In response to the growing unrest, on 4th April, Attorney-General Peter Nyombi invoked Section 56 of the Penal Code Act to ban A4C as an ‘unlawful society’. The move was seen by many as unusual, given that in recent years Section 56 (which is an old colonial law) has only been invoked in relation to religious cults, and not in reference to large-scale political organizations. In this sense, Besigye himself was probably correct in his later assessment that the Attorney-General’s move demonstrated just how seriously the authorities are now taking the opposition threat. 

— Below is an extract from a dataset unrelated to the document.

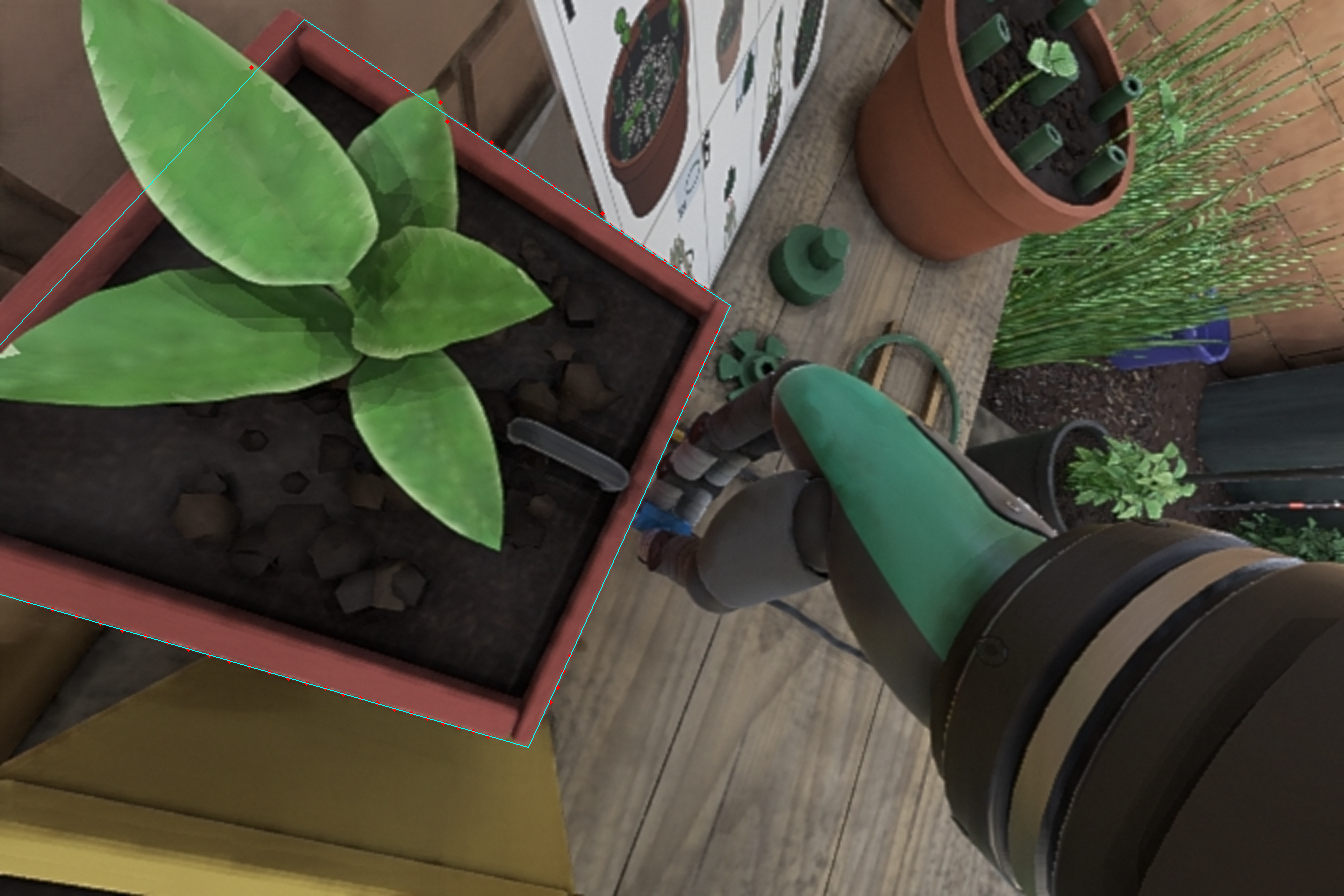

However, the formal banning of A4C seems unlikely to lead to a decline in the opposition’s protests, at least in the short term. Just one day after the ban came into effect, Besigye held another rally at the Kololo Independence Grounds, in Kampala. On 18th April, the opposition leader – along with Kampala Lord Mayor Erias Lukwago (who is another senior figure within the A4C organization) – then attempted another protest at Nakasero Market. Although Besigye and Lukwago claimed that they were only trying to have lunch at the market, the authorities barred the pair’s entry into the site, and this once again resulting in violence. In the ensuing fracas, a number of people, including a 12-year old girl, were injured. Finally, on 20th April, Ingrid Turinawe was arrested as she attempted to reach an opposition rally just outside the capital. In a strange twist, TV footage of the arrest clearly showed a male riot policeman gripping Turinawe’s right breast as she was pulled out of her vehicle. The footage resulted in complaints from human- and women’s- rights organizations, and subsequently led to female FDC supporters protesting topless in central Kampala (for which they were also arrested). The policeman involved was eventually suspended for his actions.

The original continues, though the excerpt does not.